Locally, the trends are quite different. Preferential neighborhoods in South and Central Marin have never had the overhanging inventory of homes on the market that other areas have had and thus our prices have been generally more stable. The best homes on the best lots in each area have sold right thru the recession at decent prices—especially view homes in Southern Marin.
Commercial real estate news in San Francisco is quite positive which usually precedes increased demand for Marin homes by about 9-12 months as it takes that long for offices spaced to be finished, and people to be hired. Eventually these folks need homes and some of them will end up in Marin County. This demand has already hit San Francisco in many neighborhoods—we just sold two homes at record setting $/sqft for that Cow Hollow neighborhood.
Longer Term Outlook:Home Prices are a derivative of Incomes and the local Job Market
There is some misunderstanding regarding how home prices appreciate and what drives this appreciation. Home prices are primarily driven by jobs and incomes within the commutable job market around the subject property. If the number of jobs and incomes are increasing—home prices should increase. The reason for this is that home owners can only spend a certain part of after tax income on housing (around 30%+); the rest needs to be spent on other necessities like food and clothing, and discretionary things like vacations and meals out, and savings.
Secondarily, home prices are driven by interest rates on mortgages and, recently-- lending standards. Other factors include long term demographic cycles—such as perceptions regarding homeownership, and the aging of generations.

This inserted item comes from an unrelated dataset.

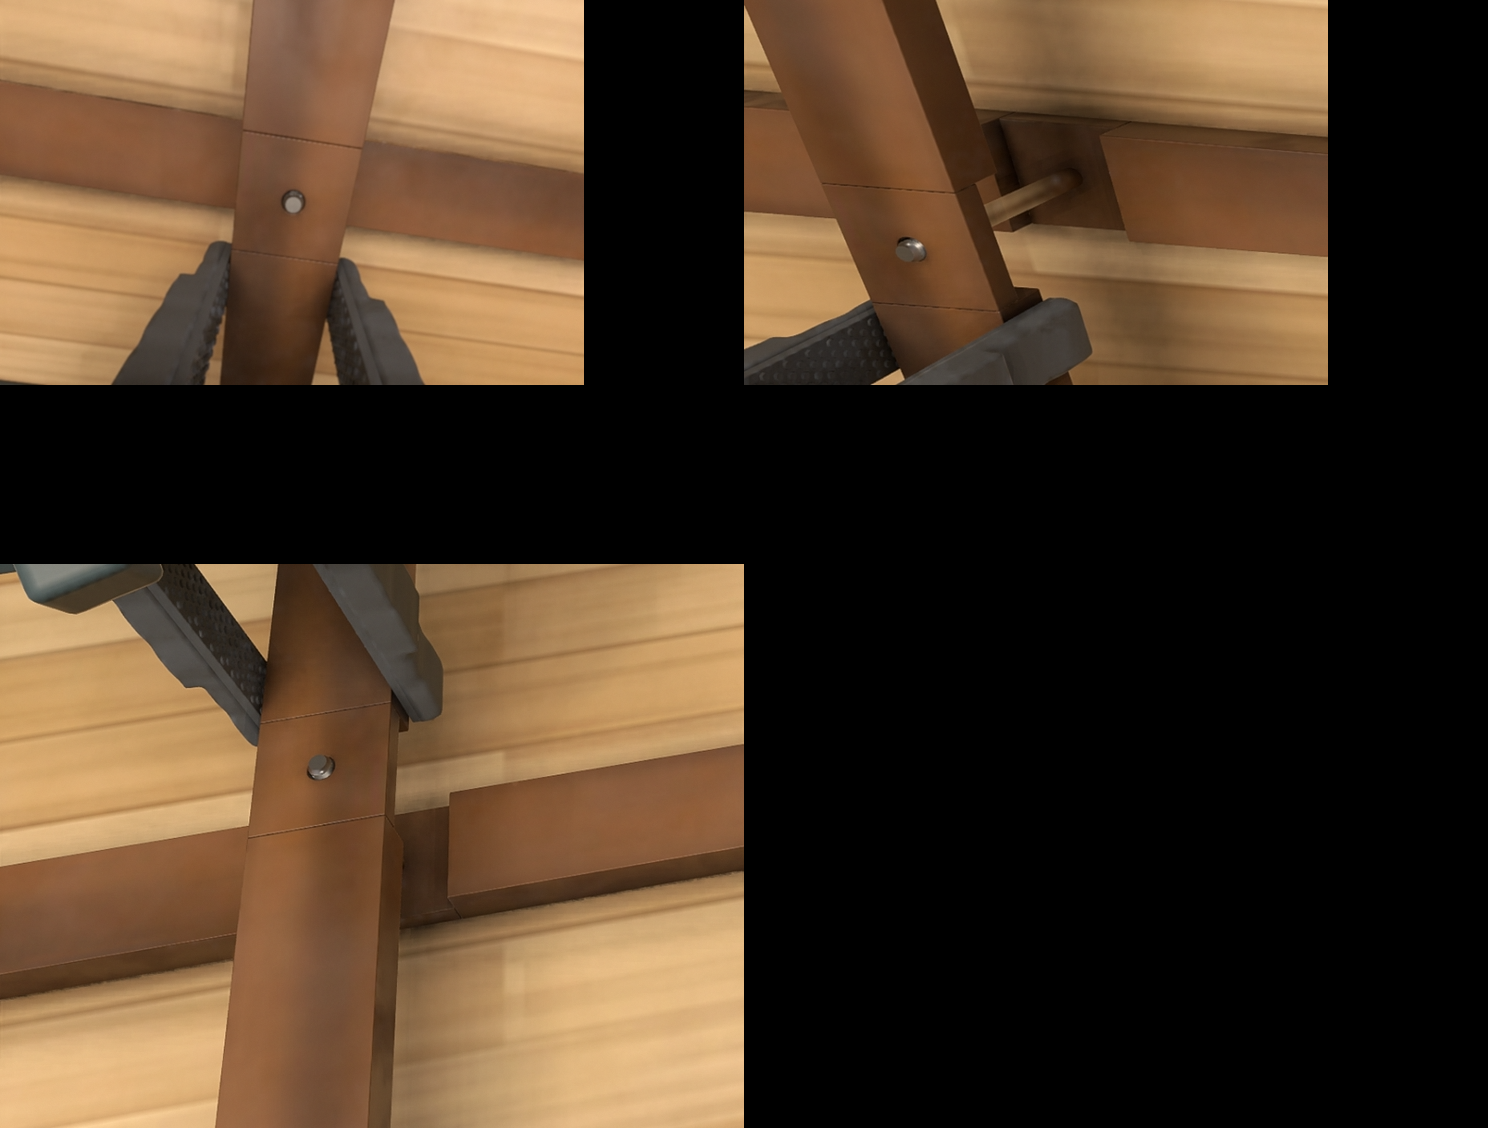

The last 20 years in Marin County saw: the baby boomer generation reached its peak in income and spending, while the number of jobs increased, incomes increased, mortgage rates decreased, lending standards decreased, and taxes generally decreased. This created a perfect environment for home prices to appreciate. The next 20 years will likely seeing more stagnant job and income growth, a downward shift in spending habits by the baby boom generation, likely higher taxes, and higher interest rates. Within this environment, it is unlikely that the next 20 years will see the same rapid home price appreciation as the last 20 years.
Importantly, Marin County home prices will likely be more resilient relative to other parts of the country due to the limited supply of housing, great public schools, safe neighborhoods, incredible outdoor lifestyle, and close proximity to one of the best job markets in the country.
The first half of 2012 will likely see an improving real estate market in most areas of Marin, but it likely won’t be until 2015-2017 until demand picks up with Generation Y home buying.